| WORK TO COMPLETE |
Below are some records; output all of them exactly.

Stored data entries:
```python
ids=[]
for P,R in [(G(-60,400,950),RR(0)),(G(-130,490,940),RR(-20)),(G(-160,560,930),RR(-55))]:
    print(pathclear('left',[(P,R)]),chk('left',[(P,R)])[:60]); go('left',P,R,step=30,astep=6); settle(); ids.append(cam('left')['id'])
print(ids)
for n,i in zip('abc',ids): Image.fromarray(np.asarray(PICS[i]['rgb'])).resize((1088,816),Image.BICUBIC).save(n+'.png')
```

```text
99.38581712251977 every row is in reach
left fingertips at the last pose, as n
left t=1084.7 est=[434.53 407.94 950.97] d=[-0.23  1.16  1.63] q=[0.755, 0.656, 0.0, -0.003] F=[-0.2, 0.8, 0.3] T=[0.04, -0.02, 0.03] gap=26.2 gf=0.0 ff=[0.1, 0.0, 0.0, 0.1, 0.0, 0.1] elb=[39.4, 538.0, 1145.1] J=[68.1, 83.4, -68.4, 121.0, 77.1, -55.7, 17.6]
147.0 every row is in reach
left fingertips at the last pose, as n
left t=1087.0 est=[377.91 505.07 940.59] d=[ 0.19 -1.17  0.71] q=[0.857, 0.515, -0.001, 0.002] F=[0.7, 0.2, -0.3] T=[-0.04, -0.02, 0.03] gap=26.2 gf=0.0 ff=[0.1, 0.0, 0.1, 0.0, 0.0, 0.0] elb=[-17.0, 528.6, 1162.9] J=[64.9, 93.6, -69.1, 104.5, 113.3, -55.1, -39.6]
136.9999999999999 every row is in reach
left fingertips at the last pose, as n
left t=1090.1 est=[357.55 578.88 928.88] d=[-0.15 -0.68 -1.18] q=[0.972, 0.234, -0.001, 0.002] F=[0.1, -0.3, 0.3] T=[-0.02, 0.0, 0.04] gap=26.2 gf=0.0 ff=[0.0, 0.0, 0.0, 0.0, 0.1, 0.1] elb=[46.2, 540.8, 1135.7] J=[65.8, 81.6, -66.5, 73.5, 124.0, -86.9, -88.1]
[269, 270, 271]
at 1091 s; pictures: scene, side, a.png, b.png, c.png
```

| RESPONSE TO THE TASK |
```python
ids=[]
for P,R in [(G(-60,400,950),RR(0)),(G(-130,490,940),RR(-20)),(G(-160,560,930),RR(-55))]:
    print(pathclear('left',[(P,R)]),chk('left',[(P,R)])[:60]); go('left',P,R,step=30,astep=6); settle(); ids.append(cam('left')['id'])
print(ids)
for n,i in zip('abc',ids): Image.fromarray(np.asarray(PICS[i]['rgb'])).resize((1088,816),Image.BICUBIC).save(n+'.png')
```

```text
99.38581712251977 every row is in reach
left fingertips at the last pose, as n
left t=1084.7 est=[434.53 407.94 950.97] d=[-0.23  1.16  1.63] q=[0.755, 0.656, 0.0, -0.003] F=[-0.2, 0.8, 0.3] T=[0.04, -0.02, 0.03] gap=26.2 gf=0.0 ff=[0.1, 0.0, 0.0, 0.1, 0.0, 0.1] elb=[39.4, 538.0, 1145.1] J=[68.1, 83.4, -68.4, 121.0, 77.1, -55.7, 17.6]
147.0 every row is in reach
left fingertips at the last pose, as n
left t=1087.0 est=[377.91 505.07 940.59] d=[ 0.19 -1.17  0.71] q=[0.857, 0.515, -0.001, 0.002] F=[0.7, 0.2, -0.3] T=[-0.04, -0.02, 0.03] gap=26.2 gf=0.0 ff=[0.1, 0.0, 0.1, 0.0, 0.0, 0.0] elb=[-17.0, 528.6, 1162.9] J=[64.9, 93.6, -69.1, 104.5, 113.3, -55.1, -39.6]
136.9999999999999 every row is in reach
left fingertips at the last pose, as n
left t=1090.1 est=[357.55 578.88 928.88] d=[-0.15 -0.68 -1.18] q=[0.972, 0.234, -0.001, 0.002] F=[0.1, -0.3, 0.3] T=[-0.02, 0.0, 0.04] gap=26.2 gf=0.0 ff=[0.0, 0.0, 0.0, 0.0, 0.1, 0.1] elb=[46.2, 540.8, 1135.7] J=[65.8, 81.6, -66.5, 73.5, 124.0, -86.9, -88.1]
[269, 270, 271]
at 1091 s; pictures: scene, side, a.png, b.png, c.png
```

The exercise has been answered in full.